A record number of first-class degrees were awarded to graduates last year despite growing pressure on UK universities to tackle grade inflation.
More than a quarter (28 per cent) of graduates now leave UK universities with top marks – a rise of two percentage points, figures from the Higher Education Statistics Agency (Hesa) reveal.
Only 14.4 per cent of degrees were awarded first-class honours in 2009-10 – but now two in every seven graduates gained top class degrees in 2017-18, the latest data shows.
The figures come after the higher education regulator warned last month that public confidence in the system is at risk amid unexplained “spiralling” grade inflation at the majority of universities.
A sector-wide review has been launched by UK universities following concerns about the trend.
The proportion of students achieving a first has risen two percentage points every year since 2013-14, Hesa says.
The figures also reveal that there has been a small drop (1.2 per cent) in the number of students from other European Union (EU) countries at UK universities in the wake of the Brexit referendum.

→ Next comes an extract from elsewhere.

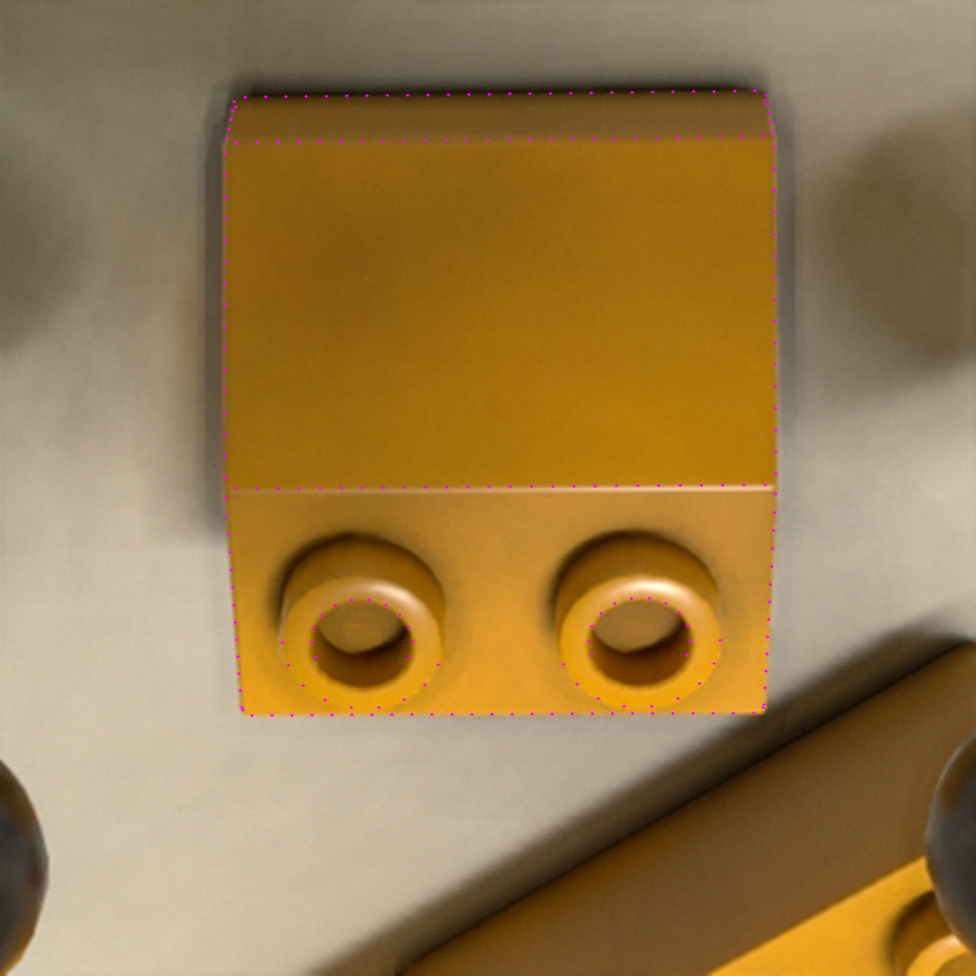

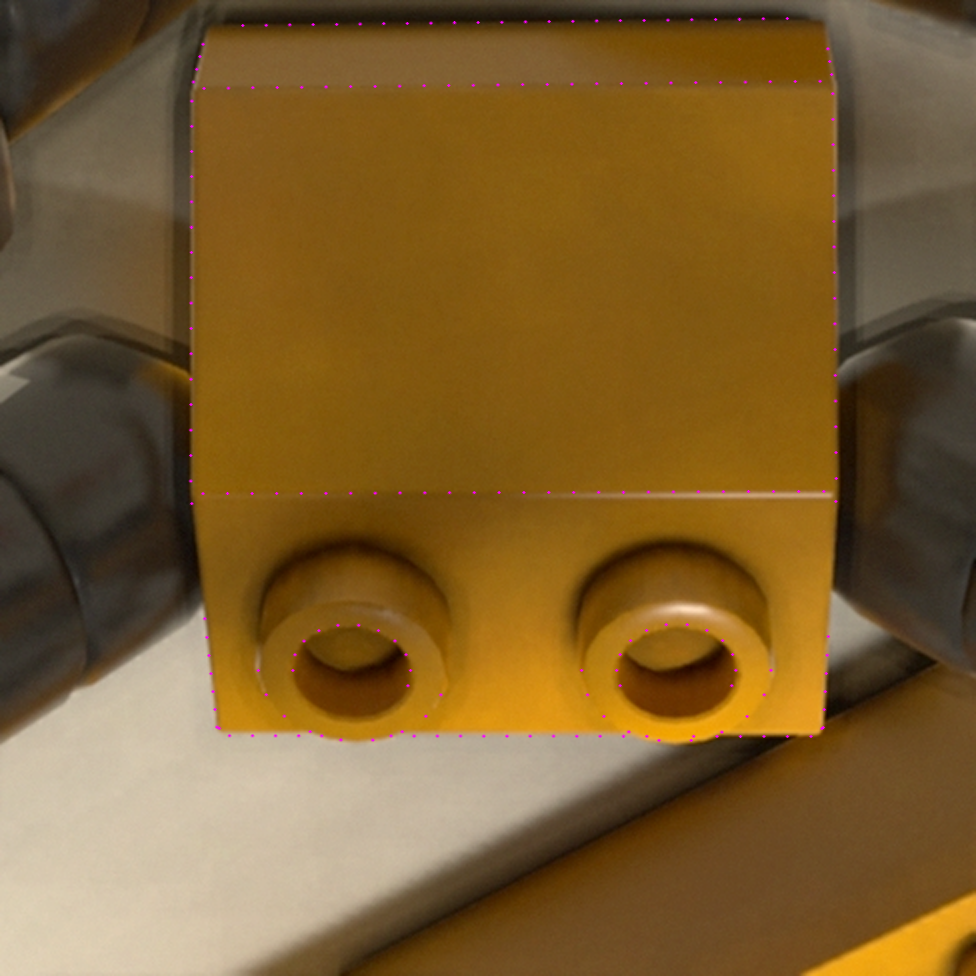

Meanwhile, the number of part-time students fell by 4 per cent with numbers falling below 500,000.
The data also reveals that there was a slight fall in the number of undergraduates starting bachelor’s degrees in 2017-18, while entrants from private schools rose by 2 per cent compared to 2016-17.
On the rising number of first-class degrees, Nicola Dandridge, chief executive of the Office for Students (OfS), the higher education regulator, said: “Research published recently by the OfS showed substantial and unexplained grade inflation in our universities.
“In order for students, graduates and employers to retain confidence in our higher education system, universities must take swift and decisive action on this issue. If they do not, we will use our powers to intervene.”
In November, university bosses admitted that a continued rise in the number of top degrees could undermine confidence in the value of a degree, making them less useful for students.
Alistair Jarvis, chief executive of Universities UK, said: “Universities are already taking steps to tackle grade inflation.
“The report we recently published outlines a number of measures to protect the value of qualifications over time that are currently being consulted on by the UK Standing Committee for Quality Assessment. It is essential that the public has full confidence in the value of a degree.”